Проследил бы за телефоном, отправленным в полет им же — через секунду он разбивается вдребезги о белую плитку.
В ванной связь и правда дерьмовая.
Плевать.
Питер знает, что он бы примчался. Обратный отсчет пошел. Открывайте окна и двери — прилетает сам Железный человек. Снова бы кричал что-то о возрасте, глупости.
Питер и не подумал бы возражать. Дети же любят аттракционы. И Пит любит. Особенно — Чертово колесо, особенно — колеса, растворяющиеся в желудке. После раза десятого даже перестает кружиться голова.
Каждому свой камень на шею. Старку — очередное спасение мира, семья, компания. Питеру — пустота. Он ведь всегда, каждую чертову секунду был рядом. Помнишь, Тони?
Тони?
С тех пор, как Зло протянуло ему руку, Пит начал обнаруживать себя в самых неожиданных местах: в своей старой пустой квартире,
у могилы с женским именем,
распятым на больничных простынях,
висящим вниз головой на карнизе без маски и в наполненной ванне.

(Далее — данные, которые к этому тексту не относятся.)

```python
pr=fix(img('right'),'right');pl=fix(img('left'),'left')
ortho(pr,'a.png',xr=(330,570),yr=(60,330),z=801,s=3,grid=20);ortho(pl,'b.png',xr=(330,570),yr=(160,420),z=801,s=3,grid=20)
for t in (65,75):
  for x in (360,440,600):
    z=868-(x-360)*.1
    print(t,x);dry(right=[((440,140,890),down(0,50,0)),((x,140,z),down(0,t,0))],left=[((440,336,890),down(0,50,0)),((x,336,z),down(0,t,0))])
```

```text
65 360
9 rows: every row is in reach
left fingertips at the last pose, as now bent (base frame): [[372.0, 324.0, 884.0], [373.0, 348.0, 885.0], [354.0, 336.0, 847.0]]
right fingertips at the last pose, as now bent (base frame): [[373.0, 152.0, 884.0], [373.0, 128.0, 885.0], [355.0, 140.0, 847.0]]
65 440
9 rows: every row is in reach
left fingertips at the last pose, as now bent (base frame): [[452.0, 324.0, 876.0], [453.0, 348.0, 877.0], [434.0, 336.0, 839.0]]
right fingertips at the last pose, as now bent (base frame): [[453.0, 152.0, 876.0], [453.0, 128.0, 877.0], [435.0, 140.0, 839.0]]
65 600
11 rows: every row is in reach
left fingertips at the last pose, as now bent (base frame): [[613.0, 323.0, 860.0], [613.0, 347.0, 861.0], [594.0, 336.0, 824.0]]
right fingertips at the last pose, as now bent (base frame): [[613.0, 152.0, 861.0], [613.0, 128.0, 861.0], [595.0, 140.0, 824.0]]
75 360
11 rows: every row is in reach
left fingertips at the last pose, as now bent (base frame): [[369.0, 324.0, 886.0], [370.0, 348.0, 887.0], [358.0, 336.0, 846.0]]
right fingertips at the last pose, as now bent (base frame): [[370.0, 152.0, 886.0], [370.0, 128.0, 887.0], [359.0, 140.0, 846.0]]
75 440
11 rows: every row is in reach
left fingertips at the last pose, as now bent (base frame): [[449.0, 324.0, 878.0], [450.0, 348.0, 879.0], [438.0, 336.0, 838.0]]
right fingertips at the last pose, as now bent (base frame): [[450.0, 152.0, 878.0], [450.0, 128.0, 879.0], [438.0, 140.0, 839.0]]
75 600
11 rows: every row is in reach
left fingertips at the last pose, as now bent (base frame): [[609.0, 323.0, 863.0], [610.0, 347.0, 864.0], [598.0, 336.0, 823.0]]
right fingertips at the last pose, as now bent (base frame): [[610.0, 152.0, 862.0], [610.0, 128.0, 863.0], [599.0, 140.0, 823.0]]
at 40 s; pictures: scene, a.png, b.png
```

Здесь, на волнах, можно почувствовать себя настоящей рок-звездой.
Кто там загнулся от наркотиков? Монро, Джонс, Хендрикс — перечень можно продолжать вечно. А кому это еще предстоит?
В любом случае, вы в списке, проходите.
Ведь Питера больше нет. Человека-паука больше нет.
Есть только Монро,
Джонс,
Хендрикс,
десятки и сотни имен.
И среди знаменитых фамилий имя Старка начинает постепенно растворяться на языке.
шесть; душа
— Что ты натворил?
Он видит перед собой знакомое, любимое лицо, которое за годы выучил наизусть; красивое, усталое, напуганное, злое лицо, которое успел возненавидеть.
— Мистер Старк, — Пит не спрашивает, а ставит перед фактом. — Тони.
Ему даже на мгновение становится стыдно за свой — в буквальном смысле — умирающий вид.
За свои кровоподтеки по всему телу, умирающие легкие и широкие зрачки. За свой, похоже, передоз.
— Что ты натворил, — Старк наклоняется и берет его лицо в свои горячие, грубоватые ладони. Мочит рукава дорогой рубашки в остывшей воде. — Питер, что же ты натворил, — Питеру кажется, что тот плачет, Питер уплывает.
И два слова кувыркаются во рту: ты пришел?
спаси меня
поцелуй меня
— Убей, — слова вырываются с каким-то то ли хрипом, то ли бульканьем. — Убей меня, Тони.
Тони смотрит с нескрываемым ужасом.
Затем улыбается, как бы говоря: снова ты нашкодил, мальчишка.
Тони поднимает его из воды и дает облокотиться о стену.
Тони умер два года назад.
Тони говорит:
— Пойдем, малыш. Тебе просто нужно поспать.